Amelka na tym filmie ma trzy lata. Tata waży ponad 90 kg. Zanim dziadek dziewczynki - ratownik medyczny nagrał, jak wnuczka udziela pierwszej pomocy swojemu ojcu, pokazał jej tę pozycję boczną trzy razy. - Niech dorośli się wstydzą - mówi dziadek.
- Nie da się. Ten człowiek jest za wielki - słyszy Robert Pogorzelski, ratownik medyczny z Łodzi, gdy szkoli dorosłych z udzielania pierwszej pomocy przedmedycznej.

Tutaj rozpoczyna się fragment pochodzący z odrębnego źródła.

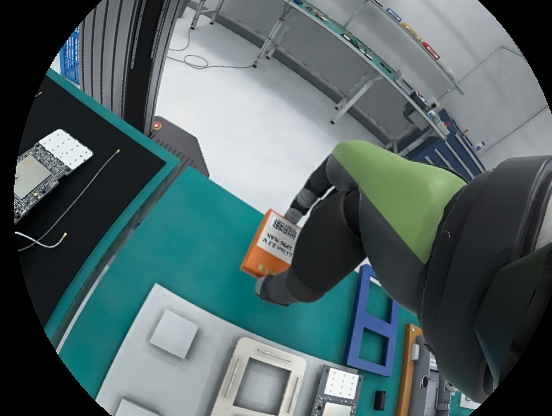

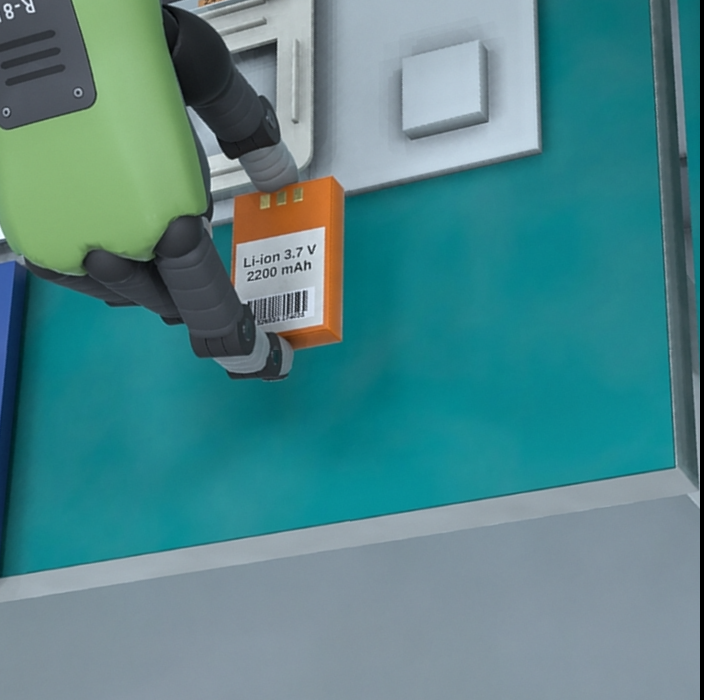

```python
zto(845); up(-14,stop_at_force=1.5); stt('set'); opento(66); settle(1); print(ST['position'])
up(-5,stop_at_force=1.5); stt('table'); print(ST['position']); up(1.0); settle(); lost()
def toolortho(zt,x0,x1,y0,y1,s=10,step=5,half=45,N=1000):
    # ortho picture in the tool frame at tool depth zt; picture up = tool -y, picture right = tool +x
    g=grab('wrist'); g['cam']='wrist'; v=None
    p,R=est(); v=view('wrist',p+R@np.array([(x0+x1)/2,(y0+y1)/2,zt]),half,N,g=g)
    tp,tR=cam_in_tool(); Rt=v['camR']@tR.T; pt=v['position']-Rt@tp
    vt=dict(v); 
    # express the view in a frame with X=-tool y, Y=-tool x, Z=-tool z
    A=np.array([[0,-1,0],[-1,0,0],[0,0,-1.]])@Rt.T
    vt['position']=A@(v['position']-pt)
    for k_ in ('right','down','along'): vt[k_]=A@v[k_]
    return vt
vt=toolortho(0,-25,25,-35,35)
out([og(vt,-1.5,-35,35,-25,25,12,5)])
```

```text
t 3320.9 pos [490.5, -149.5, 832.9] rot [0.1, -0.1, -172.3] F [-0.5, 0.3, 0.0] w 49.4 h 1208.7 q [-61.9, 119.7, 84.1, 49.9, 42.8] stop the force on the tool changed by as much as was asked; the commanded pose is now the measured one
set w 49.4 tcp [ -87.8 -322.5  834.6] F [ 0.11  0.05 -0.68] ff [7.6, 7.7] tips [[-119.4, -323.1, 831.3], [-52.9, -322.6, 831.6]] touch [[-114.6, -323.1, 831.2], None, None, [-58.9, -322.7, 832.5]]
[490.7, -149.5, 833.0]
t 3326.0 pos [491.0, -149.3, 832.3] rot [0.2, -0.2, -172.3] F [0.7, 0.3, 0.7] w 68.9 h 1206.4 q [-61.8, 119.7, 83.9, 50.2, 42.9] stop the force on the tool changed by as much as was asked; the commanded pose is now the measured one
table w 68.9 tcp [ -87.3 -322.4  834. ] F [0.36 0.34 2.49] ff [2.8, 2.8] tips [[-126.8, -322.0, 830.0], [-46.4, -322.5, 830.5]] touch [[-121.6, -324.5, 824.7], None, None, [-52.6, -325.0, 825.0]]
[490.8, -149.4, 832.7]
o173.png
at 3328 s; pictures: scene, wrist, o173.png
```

Postanowił ich zawstydzić.
Wziął swoją wnuczkę Amelkę, wtedy trzyletnią i jej ojca, swojego zięcia Mariusza, ponad 90 kg wagi.
Zięciowi kazał leżeć na podłodze jak nieprzytomny. - Nie pomagał Amelce - zapewnia nas pan Robert.
Wnuczce pokazał wcześniej pozycję boczną - w sumie trzy razy.
I do dzieła! Włączył kamerę.
Każdy może zobaczyć, jak sobie z dużym tatą w minutę poradziła.
- Już! - krzyczy na filmie. - Jeszcze coś - podpowiada dziadek zza kamery. - Ojej, gowa - przypomina sobie zaraz dziewczynka i odchyla głowę ojca.
Dzieci jeszcze nie boją się pomagać
Teraz, po roku od nagrania film przypomina w mediach społecznościowych Zagłębiowskie Wodne Ochotnicze Pogotowie Ratunkowe, opatrując komentarzem: - Dla wszystkich, którzy twierdzą, że się nie da, "bo za ciężki". Trzylatka uczy się, bawiąc. Brawa dla rodziców - może warto udostępnić innym rodzicom.
- Jesteśmy przerażeni postawą ludzi, którzy przechodzą obojętnie obok wołających o ratunek. Znieczulica albo brak świadomości. To kawał chłopa, mówią. A palcami daliby radę. Skoro nawet takie dziecko potrafi - podkreśla Sławomir Dębski z zagłębiowskiego WOPR.
Obaj - Dębski i Pogorzelski - doskonale wiedzą, że udzielanie pierwszej pomocy jest dziecinnie łatwe. Prowadzą zajęcia dla przedszkolaków.
- Bo czym skorupka za młodu nasiąknie - argumentuje ratownik z Łodzi.
- Bo wnuki często przebywają z dziadkami, a wielokrotnie już udowodniły, że potrafią wykręcić numer ratunkowy, wezwać pomoc, więc dlaczego nie iść z nauką dalej - dodaje ratownik z Zagłębia.
Pogorzelski zaznacza: - Dzieci jeszcze się nie boją pomagać, mają więcej spokoju niż dorośli, potrafią się skoncentrować.